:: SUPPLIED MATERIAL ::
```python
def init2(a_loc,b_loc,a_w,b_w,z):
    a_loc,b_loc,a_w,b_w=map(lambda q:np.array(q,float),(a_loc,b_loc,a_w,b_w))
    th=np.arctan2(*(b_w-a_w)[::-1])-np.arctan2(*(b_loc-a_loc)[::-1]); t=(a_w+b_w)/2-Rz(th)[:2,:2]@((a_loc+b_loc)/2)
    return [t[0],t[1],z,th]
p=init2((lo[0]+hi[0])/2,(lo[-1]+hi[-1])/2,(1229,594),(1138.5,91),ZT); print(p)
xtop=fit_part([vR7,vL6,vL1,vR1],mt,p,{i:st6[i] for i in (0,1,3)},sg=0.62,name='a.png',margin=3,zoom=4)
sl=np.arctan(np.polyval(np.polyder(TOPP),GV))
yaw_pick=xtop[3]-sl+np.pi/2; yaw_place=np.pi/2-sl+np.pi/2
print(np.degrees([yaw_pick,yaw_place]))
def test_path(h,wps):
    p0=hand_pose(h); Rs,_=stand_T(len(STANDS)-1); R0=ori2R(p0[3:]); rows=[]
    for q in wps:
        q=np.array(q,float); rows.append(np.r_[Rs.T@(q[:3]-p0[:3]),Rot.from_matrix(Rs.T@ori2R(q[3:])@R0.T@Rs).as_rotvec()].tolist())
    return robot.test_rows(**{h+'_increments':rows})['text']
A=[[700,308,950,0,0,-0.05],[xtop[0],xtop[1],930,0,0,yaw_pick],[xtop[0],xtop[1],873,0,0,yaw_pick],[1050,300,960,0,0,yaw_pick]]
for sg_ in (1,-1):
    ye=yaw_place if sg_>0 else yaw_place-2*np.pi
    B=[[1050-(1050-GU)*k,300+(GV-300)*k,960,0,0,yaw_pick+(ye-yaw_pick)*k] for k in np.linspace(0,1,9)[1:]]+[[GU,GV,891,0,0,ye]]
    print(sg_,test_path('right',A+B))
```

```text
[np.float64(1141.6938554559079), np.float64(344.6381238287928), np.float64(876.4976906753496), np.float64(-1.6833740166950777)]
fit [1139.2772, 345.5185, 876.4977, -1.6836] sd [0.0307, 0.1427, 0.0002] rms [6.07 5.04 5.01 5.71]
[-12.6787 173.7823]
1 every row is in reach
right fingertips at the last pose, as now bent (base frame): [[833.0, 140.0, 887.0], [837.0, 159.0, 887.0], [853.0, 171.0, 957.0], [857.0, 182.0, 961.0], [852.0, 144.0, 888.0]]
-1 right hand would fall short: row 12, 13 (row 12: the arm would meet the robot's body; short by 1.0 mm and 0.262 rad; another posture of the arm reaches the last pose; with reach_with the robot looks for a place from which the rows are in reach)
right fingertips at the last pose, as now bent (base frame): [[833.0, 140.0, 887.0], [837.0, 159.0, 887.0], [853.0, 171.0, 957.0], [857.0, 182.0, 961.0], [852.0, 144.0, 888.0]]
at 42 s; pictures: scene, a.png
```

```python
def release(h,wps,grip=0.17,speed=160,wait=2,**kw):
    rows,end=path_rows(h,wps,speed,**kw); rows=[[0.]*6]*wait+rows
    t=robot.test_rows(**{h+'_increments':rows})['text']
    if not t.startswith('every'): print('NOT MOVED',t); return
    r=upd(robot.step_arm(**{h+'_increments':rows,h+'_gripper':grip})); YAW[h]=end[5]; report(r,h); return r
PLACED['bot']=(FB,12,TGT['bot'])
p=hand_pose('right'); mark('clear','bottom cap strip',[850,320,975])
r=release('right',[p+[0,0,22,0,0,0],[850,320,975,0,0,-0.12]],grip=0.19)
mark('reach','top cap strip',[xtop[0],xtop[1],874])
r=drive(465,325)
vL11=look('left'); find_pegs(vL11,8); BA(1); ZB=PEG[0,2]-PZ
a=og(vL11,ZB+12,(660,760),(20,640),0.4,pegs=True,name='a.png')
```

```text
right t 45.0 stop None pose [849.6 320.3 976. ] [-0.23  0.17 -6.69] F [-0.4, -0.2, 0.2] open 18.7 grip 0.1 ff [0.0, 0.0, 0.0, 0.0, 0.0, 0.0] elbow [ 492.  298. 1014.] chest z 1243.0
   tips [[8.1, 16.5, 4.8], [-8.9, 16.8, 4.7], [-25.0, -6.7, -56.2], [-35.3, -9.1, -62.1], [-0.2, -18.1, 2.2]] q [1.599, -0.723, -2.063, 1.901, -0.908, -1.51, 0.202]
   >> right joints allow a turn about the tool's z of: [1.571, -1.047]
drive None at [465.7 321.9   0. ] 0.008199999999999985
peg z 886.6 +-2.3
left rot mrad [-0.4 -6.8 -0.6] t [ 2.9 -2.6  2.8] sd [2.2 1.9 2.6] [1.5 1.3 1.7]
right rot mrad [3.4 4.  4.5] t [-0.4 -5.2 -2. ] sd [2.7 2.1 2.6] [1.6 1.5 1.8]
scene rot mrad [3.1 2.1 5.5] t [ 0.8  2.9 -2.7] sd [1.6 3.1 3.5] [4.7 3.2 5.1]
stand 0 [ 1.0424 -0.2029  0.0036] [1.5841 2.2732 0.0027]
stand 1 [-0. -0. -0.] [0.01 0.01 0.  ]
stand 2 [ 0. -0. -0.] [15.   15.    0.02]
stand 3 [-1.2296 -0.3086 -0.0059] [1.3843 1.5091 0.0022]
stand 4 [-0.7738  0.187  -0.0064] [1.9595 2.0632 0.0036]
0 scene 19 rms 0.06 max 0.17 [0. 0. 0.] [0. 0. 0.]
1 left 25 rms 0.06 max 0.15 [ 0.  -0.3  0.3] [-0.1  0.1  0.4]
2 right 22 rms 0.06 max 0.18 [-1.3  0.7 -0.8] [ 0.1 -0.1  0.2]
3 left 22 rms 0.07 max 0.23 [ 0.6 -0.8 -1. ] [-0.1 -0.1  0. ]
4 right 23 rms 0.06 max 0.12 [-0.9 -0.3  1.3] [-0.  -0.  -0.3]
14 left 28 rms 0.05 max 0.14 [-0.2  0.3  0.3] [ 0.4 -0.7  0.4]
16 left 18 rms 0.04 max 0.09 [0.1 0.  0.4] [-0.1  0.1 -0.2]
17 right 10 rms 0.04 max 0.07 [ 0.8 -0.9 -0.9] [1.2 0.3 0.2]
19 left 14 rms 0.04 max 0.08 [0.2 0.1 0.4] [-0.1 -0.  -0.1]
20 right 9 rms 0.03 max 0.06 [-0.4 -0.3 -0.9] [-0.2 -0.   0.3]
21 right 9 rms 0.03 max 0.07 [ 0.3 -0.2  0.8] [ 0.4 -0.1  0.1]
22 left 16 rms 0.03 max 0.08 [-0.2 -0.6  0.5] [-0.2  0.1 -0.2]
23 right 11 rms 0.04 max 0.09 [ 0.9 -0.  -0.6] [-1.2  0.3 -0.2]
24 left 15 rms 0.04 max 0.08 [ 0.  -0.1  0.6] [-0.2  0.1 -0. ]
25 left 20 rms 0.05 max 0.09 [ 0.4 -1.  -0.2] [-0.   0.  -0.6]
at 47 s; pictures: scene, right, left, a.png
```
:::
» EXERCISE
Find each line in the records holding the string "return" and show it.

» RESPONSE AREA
    return [t[0],t[1],z,th]
    return robot.test_rows(**{h+'_increments':rows})['text']
    if not t.startswith('every'): print('NOT MOVED',t); return
    r=upd(robot.step_arm(**{h+'_increments':rows,h+'_gripper':grip})); YAW[h]=end[5]; report(r,h); return r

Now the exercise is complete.